Posted by
Russell Standish on
URL: http://friam.383.s1.nabble.com/manifold-in-mathematics-tp3385914p3388546.html
On Tue, Aug 04, 2009 at 03:51:38PM -0600, Nicholas Thompson wrote:
> This is why I like to ask questions of PEOPLE: because when you get
> conflicting answers, you have somewhere to go to try and resolve the
> conflict.
>
> So I have three different definitions of a manifold:
>
> 1. A patchwork made of many patches
>
> 2. The structure of a manifold is encoded by a collection of charts that
> form an atlas.
>
> 3. a "function" that violates the usual function rule that there can be
> only y value for each x value. (or do I have that backwards).
>
> I can map 1 or 2 on to one another, but not three. i think 3. is the most
> like meaning that Holt has in mind because I think he thinks of
> consciousness as analogous to a mathematical formula that generates outputs
> (responses) from inputs(environments).
>
1 & 2 were different ways of saying the same thing - one does need a
definition of patch or chart, though. I think (although I could be
mistaken), each chart (or patch) must be a diffeomorphism (aka smooth
map), although it may be sufficient for them to be continuous. The
reason I say that, is that I don't believe one could consider the
Cantor set to be a manifold.
Most of my experience of manifolds have been smooth manifolds (every
point is surrounded by neighbourhood with a diffeomorphic
chart/patch), with the occasional nod to piecewise smooth manifolds
(has corners). The surface of a sphere is a smooth manifold. The
surface of a cube is not, but it is piecewise smooth.
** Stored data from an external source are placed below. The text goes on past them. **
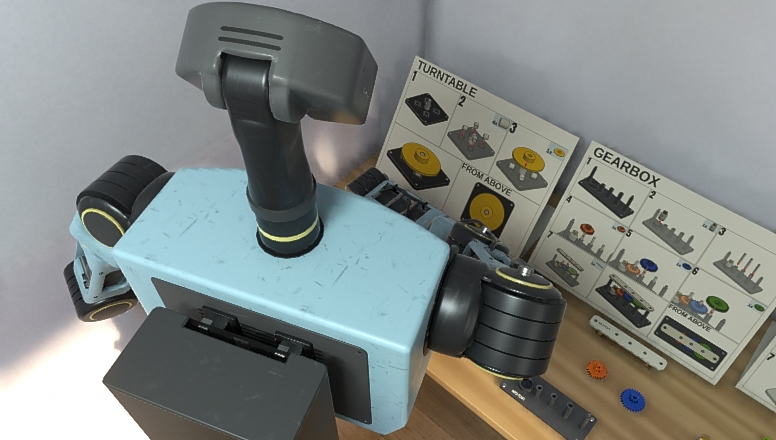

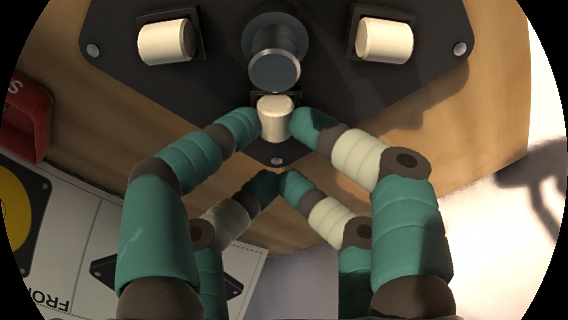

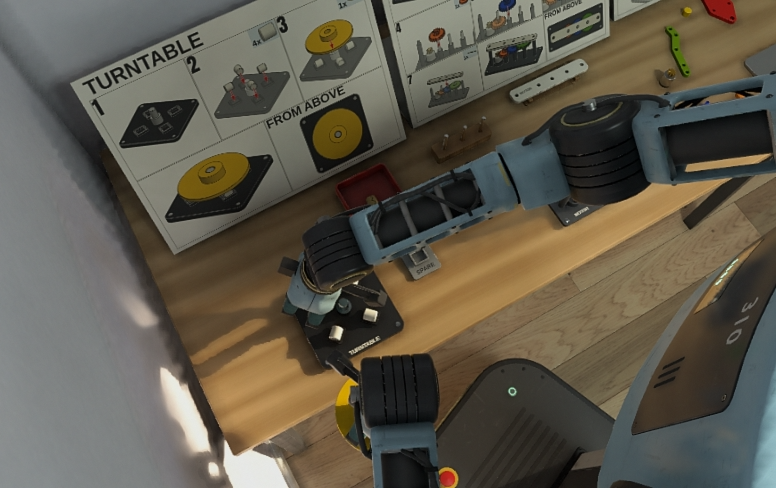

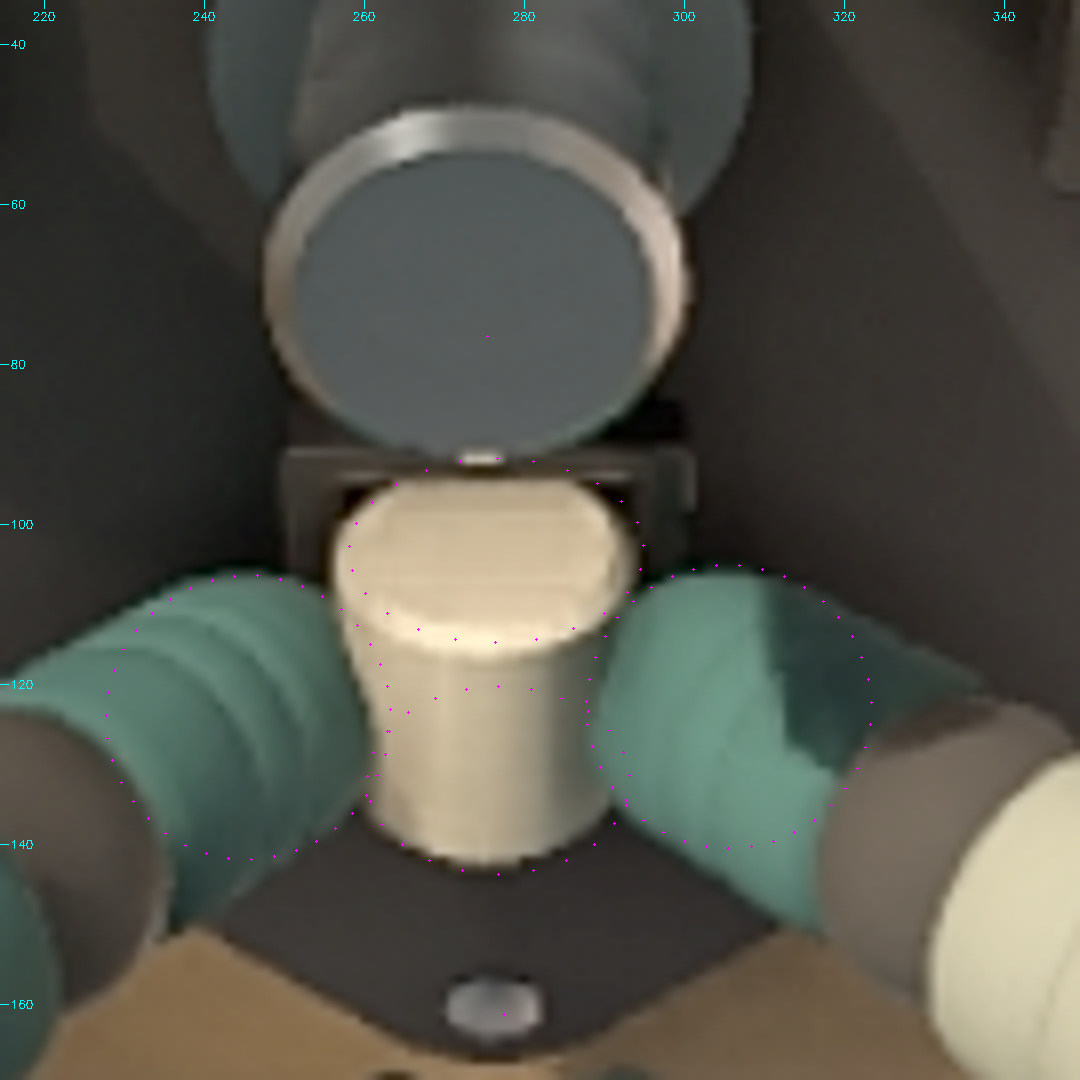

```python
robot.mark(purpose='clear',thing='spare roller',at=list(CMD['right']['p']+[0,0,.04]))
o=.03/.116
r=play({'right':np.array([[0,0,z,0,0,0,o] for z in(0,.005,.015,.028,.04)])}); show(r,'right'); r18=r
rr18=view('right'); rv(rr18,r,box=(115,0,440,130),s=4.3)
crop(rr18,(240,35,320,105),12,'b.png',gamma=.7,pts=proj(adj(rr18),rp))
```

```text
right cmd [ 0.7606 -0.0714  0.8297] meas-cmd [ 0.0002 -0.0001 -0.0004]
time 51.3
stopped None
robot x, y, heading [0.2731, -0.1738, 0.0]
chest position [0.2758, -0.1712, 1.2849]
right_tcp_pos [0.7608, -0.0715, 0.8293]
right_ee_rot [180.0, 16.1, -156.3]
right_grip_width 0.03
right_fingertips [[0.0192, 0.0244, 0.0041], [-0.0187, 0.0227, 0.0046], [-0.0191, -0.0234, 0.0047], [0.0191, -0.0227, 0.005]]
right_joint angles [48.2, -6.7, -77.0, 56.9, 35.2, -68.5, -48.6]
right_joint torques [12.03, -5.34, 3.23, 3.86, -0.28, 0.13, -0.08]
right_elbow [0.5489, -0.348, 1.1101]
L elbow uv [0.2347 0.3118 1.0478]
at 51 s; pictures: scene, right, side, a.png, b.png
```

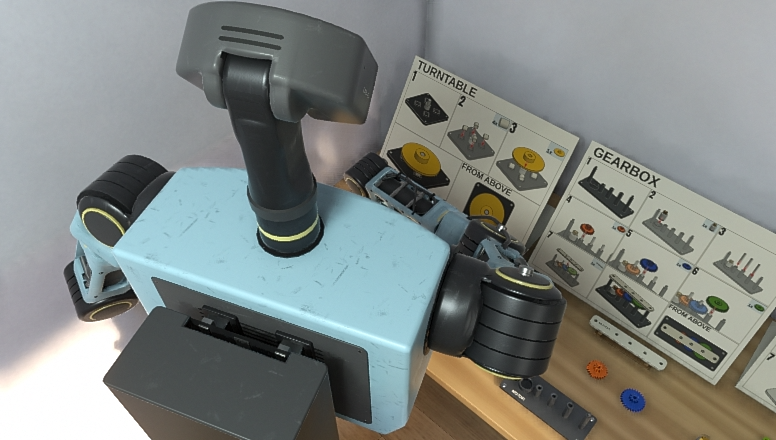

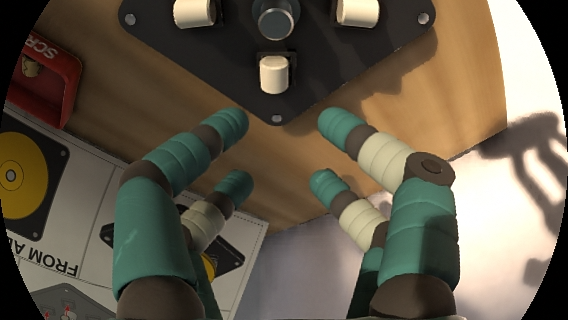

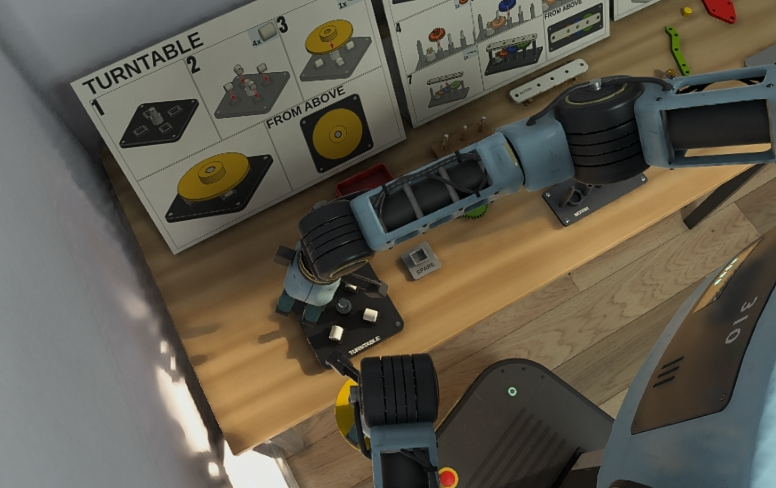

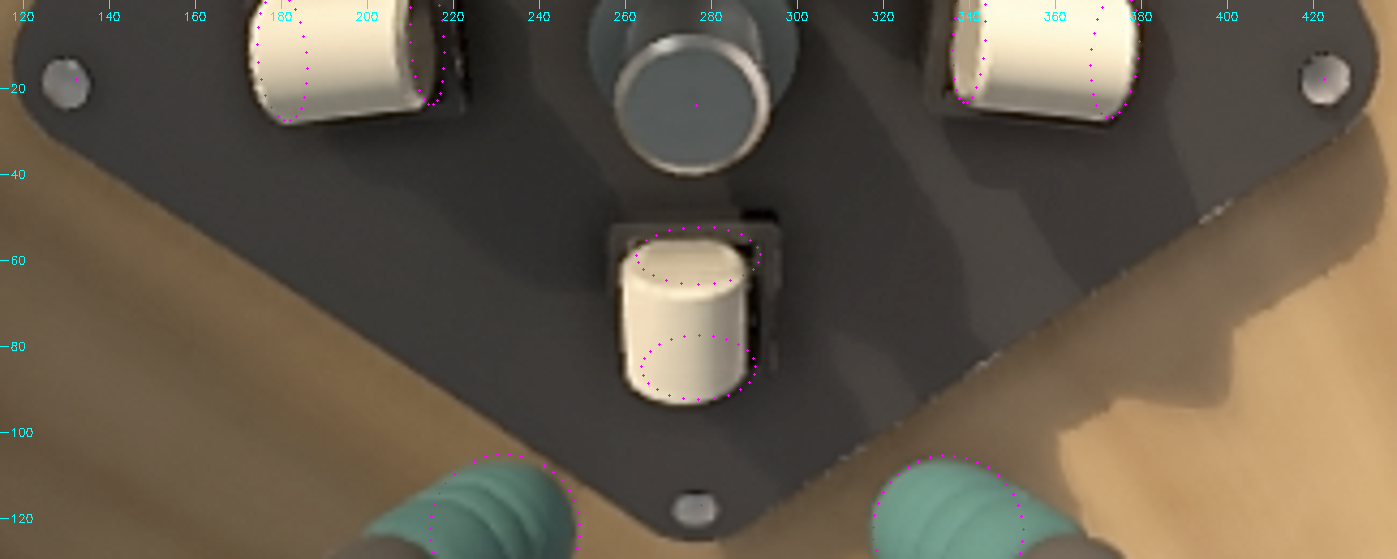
No 3 above was just a way of saying that graphs of suitably smooth functions are
manifolds, but not all manifolds are graphs of functions.
> Thanks, everybody.
>
> Nick
>
> Nicholas S. Thompson
> Emeritus Professor of Psychology and Ethology,
> Clark University (
[hidden email])
>
http://home.earthlink.net/~nickthompson/naturaldesigns/>
>
>
>
> > [Original Message]
> > From: Jochen Fromm <
[hidden email]>
> > To: The Friday Morning Applied Complexity Coffee Group <
[hidden email]>
> > Date: 8/4/2009 6:31:57 PM
> > Subject: Re: [FRIAM] "manifold" in mathematics
> >
> > A manifold can be described as a
> > complex patchwork made of many patches.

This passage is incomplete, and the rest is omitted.